Una vez a bordo, rodeada del lujo de primera clase, me acurruco en el asiento e intento recomponerme. Siempre me resulta doloroso separarme de mi madre; es atolondrada, desorganizada, pero de pronto perspicaz, y me quiere. Con un amor incondicional, el que todo niño merece de sus padres. El rumbo que toman mis pensamientos me hace fruncir el ceño, saco la BlackBerry y la miro consternada.

¿Qué sabe Christopher  del amor? Parece que no recibió el amor incondicional al que tenía derecho durante su infancia. Se me encoge el corazón y, como un céfiro suave, me vienen a la cabeza las palabras de mi Abuela: «Sí, Emma. Dios, ¿qué más necesitas? ¿Un rótulo luminoso en su frente?». Cree que Christopher  me quiere, pero, claro, ella es mi madre, ¿cómo no va a pensarlo? Para ella, me merezco lo mejor.m Frunzo el ceño. Es verdad, y, en un instante de asombrosa lucidez, lo veo. Es muy sencillo: yo quiero su amor. Necesito que Christopher Evans me quiera.
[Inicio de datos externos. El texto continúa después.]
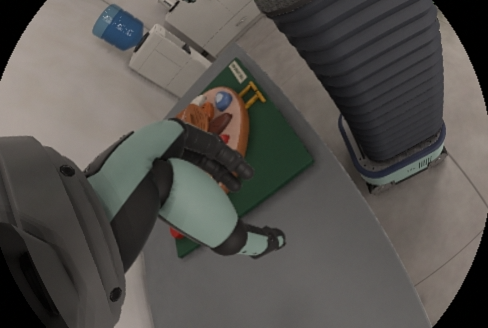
Por eso recelo tanto de nuestra relación, porque, a un nivel profundo y esencial, reconozco en mi interior un deseo incontrolable y profundamente arraigado de ser amada y protegida.

Y, debido a sus cincuenta sombras, me contengo. El sado es una distracción del verdadero problema. El sexo es alucinante, y él es rico, y guapo, pero todo eso no vale nada sin su amor, y lo más desesperante es que no sé si es capaz de amar. Ni siquiera se quiere a sí mismo. Recuerdo el desprecio que sentía por sí mismo, y que el amor de ella era la única manifestación de afecto que encontraba «aceptable».Castigado —azotado, golpeado, lo que fuera que conllevara su relación—, no se considera digno de amor. ¿Por qué se siente así? ¿Cómo puede sentirse así? Sus palabras resuenan en mi cabeza: «Resulta muy difícil crecer en una familia perfecta cuando tú no eres perfecto».
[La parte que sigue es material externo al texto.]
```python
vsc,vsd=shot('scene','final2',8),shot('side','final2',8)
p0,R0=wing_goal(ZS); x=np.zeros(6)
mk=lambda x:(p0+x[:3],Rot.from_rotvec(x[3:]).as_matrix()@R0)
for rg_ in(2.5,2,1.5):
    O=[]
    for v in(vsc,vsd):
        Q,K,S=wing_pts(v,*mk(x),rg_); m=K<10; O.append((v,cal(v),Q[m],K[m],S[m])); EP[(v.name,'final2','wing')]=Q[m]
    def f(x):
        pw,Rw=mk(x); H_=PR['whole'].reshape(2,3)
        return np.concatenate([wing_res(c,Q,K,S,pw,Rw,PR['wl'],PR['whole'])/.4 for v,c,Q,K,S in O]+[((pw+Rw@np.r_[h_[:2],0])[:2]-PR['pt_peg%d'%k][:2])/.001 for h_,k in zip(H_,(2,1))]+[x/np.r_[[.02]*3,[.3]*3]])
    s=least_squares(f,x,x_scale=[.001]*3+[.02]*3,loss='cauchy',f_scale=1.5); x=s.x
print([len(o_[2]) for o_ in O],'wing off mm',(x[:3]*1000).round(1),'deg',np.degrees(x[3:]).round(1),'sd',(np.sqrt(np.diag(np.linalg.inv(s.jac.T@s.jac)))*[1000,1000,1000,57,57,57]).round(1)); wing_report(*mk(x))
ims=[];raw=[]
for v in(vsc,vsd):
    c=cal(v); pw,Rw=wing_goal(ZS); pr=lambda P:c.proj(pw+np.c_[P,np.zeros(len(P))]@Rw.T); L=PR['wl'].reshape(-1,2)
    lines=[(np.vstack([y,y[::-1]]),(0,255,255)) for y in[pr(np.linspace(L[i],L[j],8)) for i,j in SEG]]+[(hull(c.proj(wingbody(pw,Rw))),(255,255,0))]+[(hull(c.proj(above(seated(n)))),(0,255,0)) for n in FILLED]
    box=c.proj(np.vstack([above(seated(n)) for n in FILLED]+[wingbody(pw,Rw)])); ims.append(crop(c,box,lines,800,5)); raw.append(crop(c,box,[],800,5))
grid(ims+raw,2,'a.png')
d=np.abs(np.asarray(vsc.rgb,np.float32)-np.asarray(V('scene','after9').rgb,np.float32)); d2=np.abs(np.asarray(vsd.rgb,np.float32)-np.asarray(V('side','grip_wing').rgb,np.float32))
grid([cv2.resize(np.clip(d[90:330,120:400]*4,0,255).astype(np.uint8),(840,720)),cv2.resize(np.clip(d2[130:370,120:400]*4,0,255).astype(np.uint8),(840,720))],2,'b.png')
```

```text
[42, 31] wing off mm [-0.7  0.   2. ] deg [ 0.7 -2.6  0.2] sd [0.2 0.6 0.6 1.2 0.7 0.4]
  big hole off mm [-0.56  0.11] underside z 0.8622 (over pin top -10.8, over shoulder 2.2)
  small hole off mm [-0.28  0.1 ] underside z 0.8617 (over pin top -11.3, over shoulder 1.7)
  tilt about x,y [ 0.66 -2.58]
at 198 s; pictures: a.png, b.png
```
Cierro los ojos, imagino su dolor, y no alcanzo a comprenderlo. Me estremezco al pensar que quizá he hablado demasiado. ¿Qué le habré confesado a Christopher en sueños? ¿Qué secretos le habré revelado?

Apago la BlackBerry, incapaz de librarme de la angustia. A Christopher  le pasa algo. Puede que «el problema» se le haya escapado de las manos. Me recuesto en el asiento, mirando el compartimento portaequipajes donde he guardado mis bolsas. Esta mañana, con la ayuda de mi madre, le he comprado a Christopher un pequeño obsequio para agradecerle los viajes en primera y el vuelo sin motor. Sonrío al recordar la experiencia del planeador... una auténtica gozada. Aún no sé si le daré la tontería que le he comprado. Igual le parece infantil; o, si está de un humor raro, igual no. Por una parte estoy deseando volver, pero por otra temo lo que me espera al final del viaje. Mientras repaso mentalmente las distintas posibilidades acerca de cuál puede ser «el problema», caigo en la cuenta de que, una vez más, el único sitio libre es el que está a mi lado. Meneo la cabeza al pensar que quizá Christopher haya pagado por la plaza contigua para que no hable con nadie. Descarto la idea por absurda: seguro que no puede haber nadie tan controlador, tan celoso. Cuando el avión entra en pista, cierro los ojos.